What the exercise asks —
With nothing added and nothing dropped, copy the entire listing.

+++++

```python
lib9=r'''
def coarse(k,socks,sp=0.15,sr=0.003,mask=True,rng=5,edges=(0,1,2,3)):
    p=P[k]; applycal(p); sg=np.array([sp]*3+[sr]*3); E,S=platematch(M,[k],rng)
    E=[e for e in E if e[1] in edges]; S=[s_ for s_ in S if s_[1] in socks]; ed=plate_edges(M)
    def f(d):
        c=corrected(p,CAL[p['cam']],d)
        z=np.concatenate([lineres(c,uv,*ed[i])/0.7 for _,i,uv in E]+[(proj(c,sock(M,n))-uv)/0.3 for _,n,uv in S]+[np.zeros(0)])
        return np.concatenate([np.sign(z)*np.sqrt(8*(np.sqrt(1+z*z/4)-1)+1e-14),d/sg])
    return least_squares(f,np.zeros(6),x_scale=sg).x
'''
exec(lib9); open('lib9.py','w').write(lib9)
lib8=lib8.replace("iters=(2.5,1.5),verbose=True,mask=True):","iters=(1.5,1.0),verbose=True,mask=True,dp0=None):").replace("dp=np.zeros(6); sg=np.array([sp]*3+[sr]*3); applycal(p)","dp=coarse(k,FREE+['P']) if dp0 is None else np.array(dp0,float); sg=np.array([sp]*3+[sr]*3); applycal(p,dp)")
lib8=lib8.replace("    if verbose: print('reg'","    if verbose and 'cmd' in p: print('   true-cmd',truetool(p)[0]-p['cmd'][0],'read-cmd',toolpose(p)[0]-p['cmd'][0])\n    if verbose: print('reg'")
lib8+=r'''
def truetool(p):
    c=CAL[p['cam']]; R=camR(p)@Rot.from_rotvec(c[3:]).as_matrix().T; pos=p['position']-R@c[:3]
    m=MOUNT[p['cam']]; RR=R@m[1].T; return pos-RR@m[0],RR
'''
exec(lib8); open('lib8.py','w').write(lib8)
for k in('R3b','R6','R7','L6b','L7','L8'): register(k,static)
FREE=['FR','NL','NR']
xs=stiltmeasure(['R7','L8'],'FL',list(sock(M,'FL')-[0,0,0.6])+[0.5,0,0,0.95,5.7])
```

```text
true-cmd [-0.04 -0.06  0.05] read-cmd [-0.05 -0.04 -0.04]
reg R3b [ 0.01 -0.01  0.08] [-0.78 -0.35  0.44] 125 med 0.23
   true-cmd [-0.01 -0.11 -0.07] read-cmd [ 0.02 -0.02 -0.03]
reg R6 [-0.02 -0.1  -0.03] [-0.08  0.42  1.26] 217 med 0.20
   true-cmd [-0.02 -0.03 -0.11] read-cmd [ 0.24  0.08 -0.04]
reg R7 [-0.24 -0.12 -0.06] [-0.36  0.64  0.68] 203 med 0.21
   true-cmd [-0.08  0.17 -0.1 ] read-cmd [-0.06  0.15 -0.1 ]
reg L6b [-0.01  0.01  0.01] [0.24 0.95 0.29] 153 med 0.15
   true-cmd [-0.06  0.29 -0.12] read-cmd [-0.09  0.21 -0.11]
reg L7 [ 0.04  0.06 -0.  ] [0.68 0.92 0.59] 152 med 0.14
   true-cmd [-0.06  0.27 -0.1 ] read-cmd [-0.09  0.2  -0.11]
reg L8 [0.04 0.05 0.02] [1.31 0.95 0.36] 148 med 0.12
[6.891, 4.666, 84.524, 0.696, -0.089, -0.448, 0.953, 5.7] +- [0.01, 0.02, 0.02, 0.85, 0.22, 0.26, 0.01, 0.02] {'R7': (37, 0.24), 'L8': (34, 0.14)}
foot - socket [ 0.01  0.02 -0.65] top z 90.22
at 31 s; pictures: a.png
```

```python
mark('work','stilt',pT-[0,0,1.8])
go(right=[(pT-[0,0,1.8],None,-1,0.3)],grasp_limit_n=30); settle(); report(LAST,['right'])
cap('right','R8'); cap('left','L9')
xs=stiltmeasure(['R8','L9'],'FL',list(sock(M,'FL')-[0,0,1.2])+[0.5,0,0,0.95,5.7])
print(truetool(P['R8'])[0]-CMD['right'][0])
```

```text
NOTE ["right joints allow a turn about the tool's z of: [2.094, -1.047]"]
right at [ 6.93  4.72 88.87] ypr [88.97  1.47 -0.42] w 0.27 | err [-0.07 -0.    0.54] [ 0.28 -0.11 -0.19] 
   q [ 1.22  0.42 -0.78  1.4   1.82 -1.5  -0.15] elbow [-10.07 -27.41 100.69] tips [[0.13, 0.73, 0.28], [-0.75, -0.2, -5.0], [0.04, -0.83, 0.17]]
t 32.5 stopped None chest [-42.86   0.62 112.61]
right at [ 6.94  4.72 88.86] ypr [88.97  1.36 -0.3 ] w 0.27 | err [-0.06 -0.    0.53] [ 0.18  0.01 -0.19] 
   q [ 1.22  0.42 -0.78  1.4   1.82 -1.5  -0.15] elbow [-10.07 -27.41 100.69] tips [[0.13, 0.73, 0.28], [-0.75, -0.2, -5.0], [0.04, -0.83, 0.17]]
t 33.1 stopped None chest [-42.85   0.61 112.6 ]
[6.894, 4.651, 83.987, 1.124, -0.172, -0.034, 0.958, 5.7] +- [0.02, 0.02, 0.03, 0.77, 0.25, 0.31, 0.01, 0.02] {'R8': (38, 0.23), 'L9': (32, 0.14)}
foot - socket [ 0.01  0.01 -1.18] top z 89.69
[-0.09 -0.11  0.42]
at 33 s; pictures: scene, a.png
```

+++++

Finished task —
```python
lib9=r'''
def coarse(k,socks,sp=0.15,sr=0.003,mask=True,rng=5,edges=(0,1,2,3)):
    p=P[k]; applycal(p); sg=np.array([sp]*3+[sr]*3); E,S=platematch(M,[k],rng)
    E=[e for e in E if e[1] in edges]; S=[s_ for s_ in S if s_[1] in socks]; ed=plate_edges(M)
    def f(d):
        c=corrected(p,CAL[p['cam']],d)
        z=np.concatenate([lineres(c,uv,*ed[i])/0.7 for _,i,uv in E]+[(proj(c,sock(M,n))-uv)/0.3 for _,n,uv in S]+[np.zeros(0)])
        return np.concatenate([np.sign(z)*np.sqrt(8*(np.sqrt(1+z*z/4)-1)+1e-14),d/sg])
    return least_squares(f,np.zeros(6),x_scale=sg).x
'''
exec(lib9); open('lib9.py','w').write(lib9)
lib8=lib8.replace("iters=(2.5,1.5),verbose=True,mask=True):","iters=(1.5,1.0),verbose=True,mask=True,dp0=None):").replace("dp=np.zeros(6); sg=np.array([sp]*3+[sr]*3); applycal(p)","dp=coarse(k,FREE+['P']) if dp0 is None else np.array(dp0,float); sg=np.array([sp]*3+[sr]*3); applycal(p,dp)")
lib8=lib8.replace("    if verbose: print('reg'","    if verbose and 'cmd' in p: print('   true-cmd',truetool(p)[0]-p['cmd'][0],'read-cmd',toolpose(p)[0]-p['cmd'][0])\n    if verbose: print('reg'")
lib8+=r'''
def truetool(p):
    c=CAL[p['cam']]; R=camR(p)@Rot.from_rotvec(c[3:]).as_matrix().T; pos=p['position']-R@c[:3]
    m=MOUNT[p['cam']]; RR=R@m[1].T; return pos-RR@m[0],RR
'''
exec(lib8); open('lib8.py','w').write(lib8)
for k in('R3b','R6','R7','L6b','L7','L8'): register(k,static)
FREE=['FR','NL','NR']
xs=stiltmeasure(['R7','L8'],'FL',list(sock(M,'FL')-[0,0,0.6])+[0.5,0,0,0.95,5.7])
```

```text
true-cmd [-0.04 -0.06  0.05] read-cmd [-0.05 -0.04 -0.04]
reg R3b [ 0.01 -0.01  0.08] [-0.78 -0.35  0.44] 125 med 0.23
   true-cmd [-0.01 -0.11 -0.07] read-cmd [ 0.02 -0.02 -0.03]
reg R6 [-0.02 -0.1  -0.03] [-0.08  0.42  1.26] 217 med 0.20
   true-cmd [-0.02 -0.03 -0.11] read-cmd [ 0.24  0.08 -0.04]
reg R7 [-0.24 -0.12 -0.06] [-0.36  0.64  0.68] 203 med 0.21
   true-cmd [-0.08  0.17 -0.1 ] read-cmd [-0.06  0.15 -0.1 ]
reg L6b [-0.01  0.01  0.01] [0.24 0.95 0.29] 153 med 0.15
   true-cmd [-0.06  0.29 -0.12] read-cmd [-0.09  0.21 -0.11]
reg L7 [ 0.04  0.06 -0.  ] [0.68 0.92 0.59] 152 med 0.14
   true-cmd [-0.06  0.27 -0.1 ] read-cmd [-0.09  0.2  -0.11]
reg L8 [0.04 0.05 0.02] [1.31 0.95 0.36] 148 med 0.12
[6.891, 4.666, 84.524, 0.696, -0.089, -0.448, 0.953, 5.7] +- [0.01, 0.02, 0.02, 0.85, 0.22, 0.26, 0.01, 0.02] {'R7': (37, 0.24), 'L8': (34, 0.14)}
foot - socket [ 0.01  0.02 -0.65] top z 90.22
at 31 s; pictures: a.png
```

```python
mark('work','stilt',pT-[0,0,1.8])
go(right=[(pT-[0,0,1.8],None,-1,0.3)],grasp_limit_n=30); settle(); report(LAST,['right'])
cap('right','R8'); cap('left','L9')
xs=stiltmeasure(['R8','L9'],'FL',list(sock(M,'FL')-[0,0,1.2])+[0.5,0,0,0.95,5.7])
print(truetool(P['R8'])[0]-CMD['right'][0])
```

```text
NOTE ["right joints allow a turn about the tool's z of: [2.094, -1.047]"]
right at [ 6.93  4.72 88.87] ypr [88.97  1.47 -0.42] w 0.27 | err [-0.07 -0.    0.54] [ 0.28 -0.11 -0.19] 
   q [ 1.22  0.42 -0.78  1.4   1.82 -1.5  -0.15] elbow [-10.07 -27.41 100.69] tips [[0.13, 0.73, 0.28], [-0.75, -0.2, -5.0], [0.04, -0.83, 0.17]]
t 32.5 stopped None chest [-42.86   0.62 112.61]
right at [ 6.94  4.72 88.86] ypr [88.97  1.36 -0.3 ] w 0.27 | err [-0.06 -0.    0.53] [ 0.18  0.01 -0.19] 
   q [ 1.22  0.42 -0.78  1.4   1.82 -1.5  -0.15] elbow [-10.07 -27.41 100.69] tips [[0.13, 0.73, 0.28], [-0.75, -0.2, -5.0], [0.04, -0.83, 0.17]]
t 33.1 stopped None chest [-42.85   0.61 112.6 ]
[6.894, 4.651, 83.987, 1.124, -0.172, -0.034, 0.958, 5.7] +- [0.02, 0.02, 0.03, 0.77, 0.25, 0.31, 0.01, 0.02] {'R8': (38, 0.23), 'L9': (32, 0.14)}
foot - socket [ 0.01  0.01 -1.18] top z 89.69
[-0.09 -0.11  0.42]
at 33 s; pictures: scene, a.png
```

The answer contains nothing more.